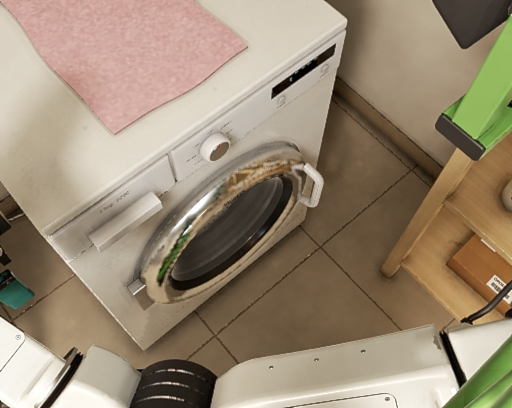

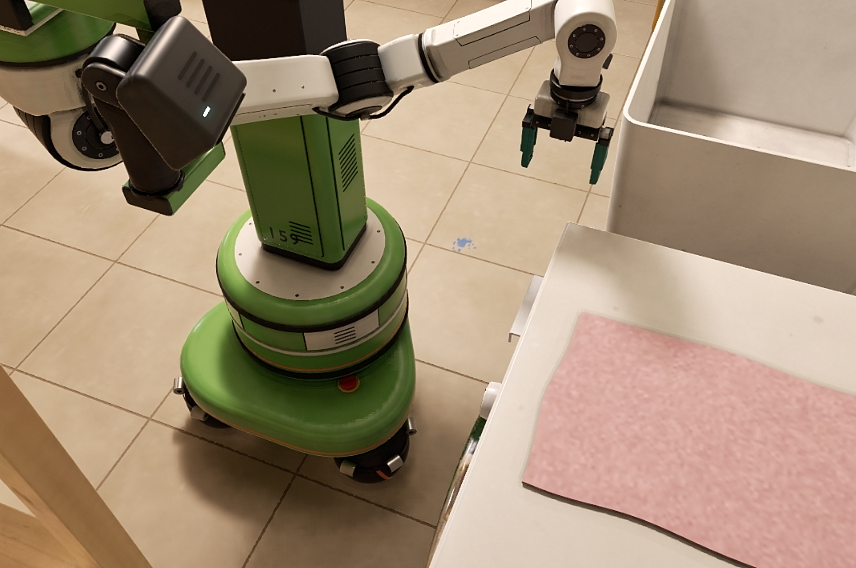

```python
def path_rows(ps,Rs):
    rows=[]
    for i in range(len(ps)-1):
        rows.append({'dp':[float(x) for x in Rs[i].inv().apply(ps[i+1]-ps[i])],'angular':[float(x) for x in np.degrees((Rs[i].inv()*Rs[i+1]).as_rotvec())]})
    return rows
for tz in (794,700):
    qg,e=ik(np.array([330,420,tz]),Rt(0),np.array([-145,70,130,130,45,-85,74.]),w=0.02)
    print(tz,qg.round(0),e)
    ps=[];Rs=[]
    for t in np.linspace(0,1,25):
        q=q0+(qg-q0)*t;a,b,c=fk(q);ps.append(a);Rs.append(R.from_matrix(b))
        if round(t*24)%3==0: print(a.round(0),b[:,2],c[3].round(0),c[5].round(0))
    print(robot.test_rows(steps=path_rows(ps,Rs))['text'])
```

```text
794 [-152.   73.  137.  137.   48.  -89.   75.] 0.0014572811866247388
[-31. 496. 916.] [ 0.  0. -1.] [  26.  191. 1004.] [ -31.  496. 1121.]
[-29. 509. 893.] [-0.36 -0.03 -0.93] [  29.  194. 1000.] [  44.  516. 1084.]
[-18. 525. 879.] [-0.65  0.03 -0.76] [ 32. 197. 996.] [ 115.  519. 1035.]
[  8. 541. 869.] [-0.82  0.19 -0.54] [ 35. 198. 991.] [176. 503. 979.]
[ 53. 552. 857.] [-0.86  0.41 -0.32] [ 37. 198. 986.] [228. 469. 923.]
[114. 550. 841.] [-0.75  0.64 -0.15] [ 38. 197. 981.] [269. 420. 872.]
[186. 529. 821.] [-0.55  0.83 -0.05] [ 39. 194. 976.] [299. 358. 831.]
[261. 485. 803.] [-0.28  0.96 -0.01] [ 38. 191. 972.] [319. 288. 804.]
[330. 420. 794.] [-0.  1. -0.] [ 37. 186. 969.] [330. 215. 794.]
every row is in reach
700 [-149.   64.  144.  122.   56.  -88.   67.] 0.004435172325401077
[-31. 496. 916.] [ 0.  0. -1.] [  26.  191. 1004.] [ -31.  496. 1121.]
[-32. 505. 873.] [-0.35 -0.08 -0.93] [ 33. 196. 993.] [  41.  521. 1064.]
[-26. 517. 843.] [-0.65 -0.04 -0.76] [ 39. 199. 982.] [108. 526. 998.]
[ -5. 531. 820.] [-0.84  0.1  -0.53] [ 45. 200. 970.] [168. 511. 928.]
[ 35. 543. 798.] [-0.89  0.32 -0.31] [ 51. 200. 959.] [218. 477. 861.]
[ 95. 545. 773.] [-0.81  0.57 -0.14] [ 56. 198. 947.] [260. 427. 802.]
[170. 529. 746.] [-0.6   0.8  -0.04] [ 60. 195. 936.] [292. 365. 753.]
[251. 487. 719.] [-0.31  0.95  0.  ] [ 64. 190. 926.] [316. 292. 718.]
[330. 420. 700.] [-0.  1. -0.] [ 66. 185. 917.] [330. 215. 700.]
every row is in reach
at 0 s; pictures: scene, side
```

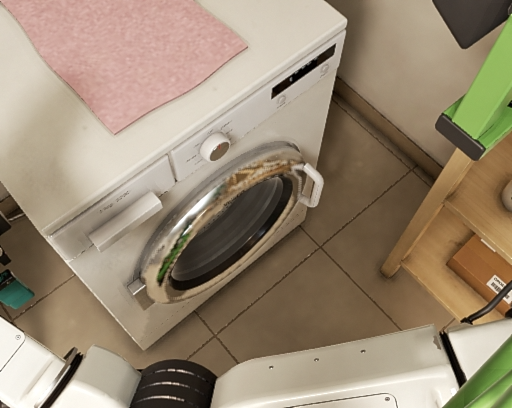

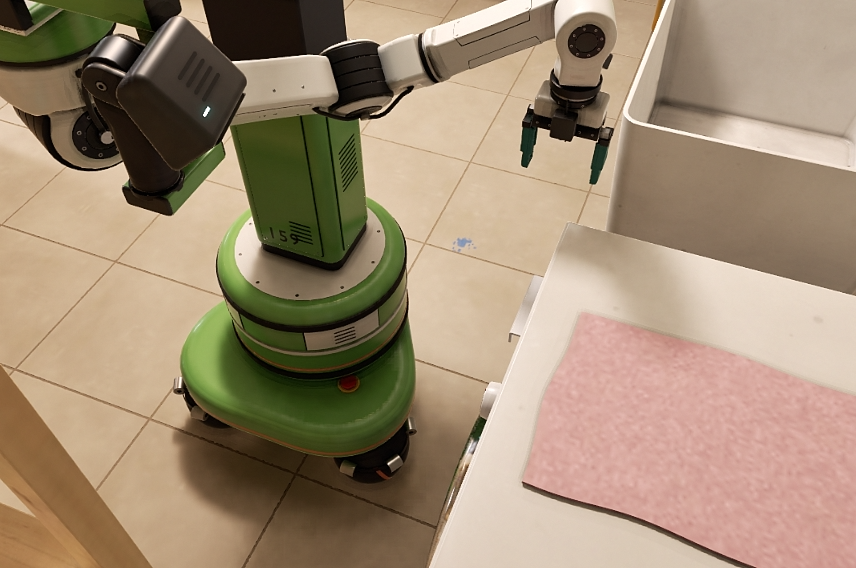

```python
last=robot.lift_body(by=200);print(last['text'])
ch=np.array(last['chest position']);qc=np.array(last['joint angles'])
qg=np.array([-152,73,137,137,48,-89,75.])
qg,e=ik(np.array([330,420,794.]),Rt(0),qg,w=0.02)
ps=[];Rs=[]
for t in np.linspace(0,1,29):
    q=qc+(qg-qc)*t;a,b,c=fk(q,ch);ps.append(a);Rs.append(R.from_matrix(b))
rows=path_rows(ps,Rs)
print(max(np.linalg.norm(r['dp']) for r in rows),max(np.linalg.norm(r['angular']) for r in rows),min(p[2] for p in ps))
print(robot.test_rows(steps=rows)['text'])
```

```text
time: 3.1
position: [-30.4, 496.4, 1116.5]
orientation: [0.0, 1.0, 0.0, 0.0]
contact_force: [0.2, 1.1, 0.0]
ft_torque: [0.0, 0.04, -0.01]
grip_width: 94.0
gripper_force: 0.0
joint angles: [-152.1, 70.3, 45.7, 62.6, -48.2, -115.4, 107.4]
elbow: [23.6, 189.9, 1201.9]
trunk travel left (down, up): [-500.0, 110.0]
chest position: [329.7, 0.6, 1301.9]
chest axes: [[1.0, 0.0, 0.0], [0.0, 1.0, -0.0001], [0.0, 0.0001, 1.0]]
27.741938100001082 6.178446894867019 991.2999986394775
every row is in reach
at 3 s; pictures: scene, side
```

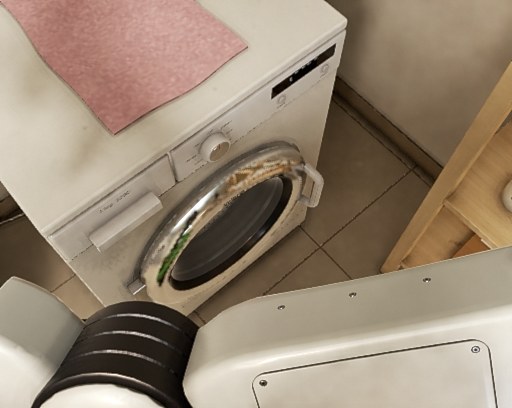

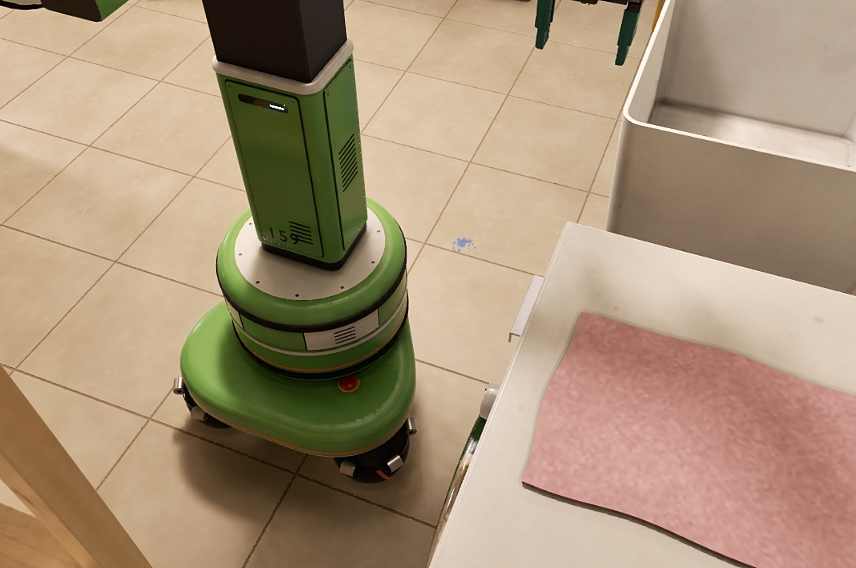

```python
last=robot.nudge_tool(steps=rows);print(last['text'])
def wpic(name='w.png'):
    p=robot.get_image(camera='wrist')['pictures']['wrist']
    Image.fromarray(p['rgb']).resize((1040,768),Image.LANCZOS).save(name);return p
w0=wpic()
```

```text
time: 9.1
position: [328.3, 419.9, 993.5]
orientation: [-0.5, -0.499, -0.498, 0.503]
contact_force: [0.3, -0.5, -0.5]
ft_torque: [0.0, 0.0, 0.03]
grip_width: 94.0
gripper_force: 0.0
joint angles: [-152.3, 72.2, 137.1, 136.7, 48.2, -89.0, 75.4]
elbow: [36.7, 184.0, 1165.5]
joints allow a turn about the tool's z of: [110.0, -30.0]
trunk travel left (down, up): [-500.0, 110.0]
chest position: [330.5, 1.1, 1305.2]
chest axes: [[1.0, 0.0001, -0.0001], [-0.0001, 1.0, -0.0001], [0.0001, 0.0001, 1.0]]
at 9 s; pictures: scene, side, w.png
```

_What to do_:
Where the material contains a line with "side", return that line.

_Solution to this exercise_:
at 0 s; pictures: scene, side
at 3 s; pictures: scene, side
at 9 s; pictures: scene, side, w.png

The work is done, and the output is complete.